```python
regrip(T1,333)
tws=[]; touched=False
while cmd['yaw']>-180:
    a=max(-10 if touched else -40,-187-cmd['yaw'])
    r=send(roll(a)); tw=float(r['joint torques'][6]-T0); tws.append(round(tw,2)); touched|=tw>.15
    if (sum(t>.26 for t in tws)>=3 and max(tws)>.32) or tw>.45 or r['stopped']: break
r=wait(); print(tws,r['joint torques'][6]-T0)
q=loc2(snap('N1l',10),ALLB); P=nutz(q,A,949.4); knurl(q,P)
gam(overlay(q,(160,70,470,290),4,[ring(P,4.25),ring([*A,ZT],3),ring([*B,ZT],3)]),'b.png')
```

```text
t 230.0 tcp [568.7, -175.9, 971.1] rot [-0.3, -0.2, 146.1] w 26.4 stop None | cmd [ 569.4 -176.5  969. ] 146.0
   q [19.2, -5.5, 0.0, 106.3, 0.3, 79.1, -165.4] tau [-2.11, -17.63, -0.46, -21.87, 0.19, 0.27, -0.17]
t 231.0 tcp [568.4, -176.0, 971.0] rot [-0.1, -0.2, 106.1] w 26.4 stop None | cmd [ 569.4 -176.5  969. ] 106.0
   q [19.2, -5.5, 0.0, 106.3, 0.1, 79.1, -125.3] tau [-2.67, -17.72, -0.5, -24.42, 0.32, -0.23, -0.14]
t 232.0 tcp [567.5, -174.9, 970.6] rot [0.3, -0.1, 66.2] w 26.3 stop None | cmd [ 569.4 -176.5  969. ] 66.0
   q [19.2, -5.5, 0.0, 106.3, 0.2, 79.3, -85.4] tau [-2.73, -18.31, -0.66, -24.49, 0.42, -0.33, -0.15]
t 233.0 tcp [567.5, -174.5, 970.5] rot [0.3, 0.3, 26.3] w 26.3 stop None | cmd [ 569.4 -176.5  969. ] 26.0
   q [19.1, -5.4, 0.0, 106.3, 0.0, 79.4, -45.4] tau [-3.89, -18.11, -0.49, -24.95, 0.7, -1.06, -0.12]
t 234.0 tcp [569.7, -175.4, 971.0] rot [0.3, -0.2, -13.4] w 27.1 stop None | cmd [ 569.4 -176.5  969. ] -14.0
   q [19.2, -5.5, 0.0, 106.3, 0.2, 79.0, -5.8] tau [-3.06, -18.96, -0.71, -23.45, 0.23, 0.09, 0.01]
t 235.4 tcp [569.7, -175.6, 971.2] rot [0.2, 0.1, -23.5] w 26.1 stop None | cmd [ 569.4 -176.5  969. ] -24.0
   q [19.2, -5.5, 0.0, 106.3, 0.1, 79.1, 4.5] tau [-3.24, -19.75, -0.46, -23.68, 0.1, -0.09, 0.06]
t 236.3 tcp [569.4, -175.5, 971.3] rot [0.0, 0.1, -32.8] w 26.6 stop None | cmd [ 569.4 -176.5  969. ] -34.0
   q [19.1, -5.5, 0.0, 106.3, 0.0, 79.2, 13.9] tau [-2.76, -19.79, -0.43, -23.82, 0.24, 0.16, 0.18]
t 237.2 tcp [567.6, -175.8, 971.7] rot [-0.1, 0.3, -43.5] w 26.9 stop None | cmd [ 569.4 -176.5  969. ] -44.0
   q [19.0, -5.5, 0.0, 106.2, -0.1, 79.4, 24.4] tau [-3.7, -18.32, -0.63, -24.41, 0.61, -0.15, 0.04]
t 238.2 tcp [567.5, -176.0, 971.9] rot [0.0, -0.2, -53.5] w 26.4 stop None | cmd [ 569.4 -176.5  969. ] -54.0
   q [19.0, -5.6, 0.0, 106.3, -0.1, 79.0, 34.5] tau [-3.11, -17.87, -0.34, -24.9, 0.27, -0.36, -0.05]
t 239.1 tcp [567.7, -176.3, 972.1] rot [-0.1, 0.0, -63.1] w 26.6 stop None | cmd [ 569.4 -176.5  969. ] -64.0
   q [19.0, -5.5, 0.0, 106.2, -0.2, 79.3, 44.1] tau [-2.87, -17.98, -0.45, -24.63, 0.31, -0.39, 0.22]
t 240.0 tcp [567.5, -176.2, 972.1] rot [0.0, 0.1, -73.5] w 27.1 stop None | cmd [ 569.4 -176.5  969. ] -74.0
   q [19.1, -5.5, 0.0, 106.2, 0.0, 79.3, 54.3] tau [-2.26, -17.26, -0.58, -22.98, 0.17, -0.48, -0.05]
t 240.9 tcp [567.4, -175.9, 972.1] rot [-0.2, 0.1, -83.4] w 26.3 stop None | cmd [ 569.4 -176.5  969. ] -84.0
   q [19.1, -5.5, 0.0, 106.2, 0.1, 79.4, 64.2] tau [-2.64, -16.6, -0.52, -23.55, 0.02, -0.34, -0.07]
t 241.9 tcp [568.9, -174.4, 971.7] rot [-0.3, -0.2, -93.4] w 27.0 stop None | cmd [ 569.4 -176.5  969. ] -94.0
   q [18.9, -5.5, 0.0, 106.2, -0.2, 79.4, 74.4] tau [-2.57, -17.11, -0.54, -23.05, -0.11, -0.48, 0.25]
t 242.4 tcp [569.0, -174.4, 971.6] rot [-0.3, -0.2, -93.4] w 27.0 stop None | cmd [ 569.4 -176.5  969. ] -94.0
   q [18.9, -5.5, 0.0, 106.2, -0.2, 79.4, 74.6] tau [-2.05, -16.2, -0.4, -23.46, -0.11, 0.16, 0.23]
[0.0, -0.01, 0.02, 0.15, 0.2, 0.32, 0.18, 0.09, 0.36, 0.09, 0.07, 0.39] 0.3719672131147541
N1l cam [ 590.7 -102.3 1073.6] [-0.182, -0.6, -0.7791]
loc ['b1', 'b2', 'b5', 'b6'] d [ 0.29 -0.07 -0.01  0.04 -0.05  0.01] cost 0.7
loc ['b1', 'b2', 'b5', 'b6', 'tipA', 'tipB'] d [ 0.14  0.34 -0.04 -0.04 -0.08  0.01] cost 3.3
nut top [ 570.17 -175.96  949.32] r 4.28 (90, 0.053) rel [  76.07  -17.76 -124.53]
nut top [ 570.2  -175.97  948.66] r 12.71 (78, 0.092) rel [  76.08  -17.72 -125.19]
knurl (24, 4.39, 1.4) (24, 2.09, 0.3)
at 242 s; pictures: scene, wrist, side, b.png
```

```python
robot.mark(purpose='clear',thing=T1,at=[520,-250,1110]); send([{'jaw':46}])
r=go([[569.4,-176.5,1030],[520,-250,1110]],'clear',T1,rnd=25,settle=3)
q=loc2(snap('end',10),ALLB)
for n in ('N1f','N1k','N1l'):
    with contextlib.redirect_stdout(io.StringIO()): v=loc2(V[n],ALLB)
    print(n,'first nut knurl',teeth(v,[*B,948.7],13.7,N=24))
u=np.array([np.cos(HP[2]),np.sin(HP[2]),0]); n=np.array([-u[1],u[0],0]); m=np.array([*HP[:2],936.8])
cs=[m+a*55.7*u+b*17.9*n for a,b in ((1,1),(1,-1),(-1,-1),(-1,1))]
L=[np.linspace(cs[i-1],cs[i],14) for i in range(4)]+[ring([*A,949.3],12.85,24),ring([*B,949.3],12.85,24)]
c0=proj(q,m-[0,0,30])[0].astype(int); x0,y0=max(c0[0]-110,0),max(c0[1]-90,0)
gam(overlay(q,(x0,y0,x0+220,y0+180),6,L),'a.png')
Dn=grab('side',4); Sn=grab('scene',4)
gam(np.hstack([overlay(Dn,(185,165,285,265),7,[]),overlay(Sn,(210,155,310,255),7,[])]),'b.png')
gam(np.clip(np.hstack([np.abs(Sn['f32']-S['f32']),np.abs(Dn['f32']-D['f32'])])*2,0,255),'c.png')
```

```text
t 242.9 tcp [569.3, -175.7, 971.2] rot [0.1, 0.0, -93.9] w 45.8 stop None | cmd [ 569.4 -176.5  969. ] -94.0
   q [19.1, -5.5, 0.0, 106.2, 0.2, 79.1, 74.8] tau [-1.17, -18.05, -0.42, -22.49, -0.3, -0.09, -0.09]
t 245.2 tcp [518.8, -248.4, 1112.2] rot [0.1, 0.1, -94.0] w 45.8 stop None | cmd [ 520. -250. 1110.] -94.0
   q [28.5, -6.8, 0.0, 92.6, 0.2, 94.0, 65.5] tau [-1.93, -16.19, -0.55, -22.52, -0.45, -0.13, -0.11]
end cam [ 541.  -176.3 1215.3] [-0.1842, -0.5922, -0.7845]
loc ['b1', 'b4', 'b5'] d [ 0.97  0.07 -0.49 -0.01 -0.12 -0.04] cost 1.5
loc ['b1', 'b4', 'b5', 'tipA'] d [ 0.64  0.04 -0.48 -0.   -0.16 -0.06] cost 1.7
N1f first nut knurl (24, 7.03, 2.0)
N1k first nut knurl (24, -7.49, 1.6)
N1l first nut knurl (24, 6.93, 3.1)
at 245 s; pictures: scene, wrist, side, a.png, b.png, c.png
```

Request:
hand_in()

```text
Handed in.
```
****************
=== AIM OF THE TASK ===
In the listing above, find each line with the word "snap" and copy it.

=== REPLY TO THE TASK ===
q=loc2(snap('N1l',10),ALLB); P=nutz(q,A,949.4); knurl(q,P)
q=loc2(snap('end',10),ALLB)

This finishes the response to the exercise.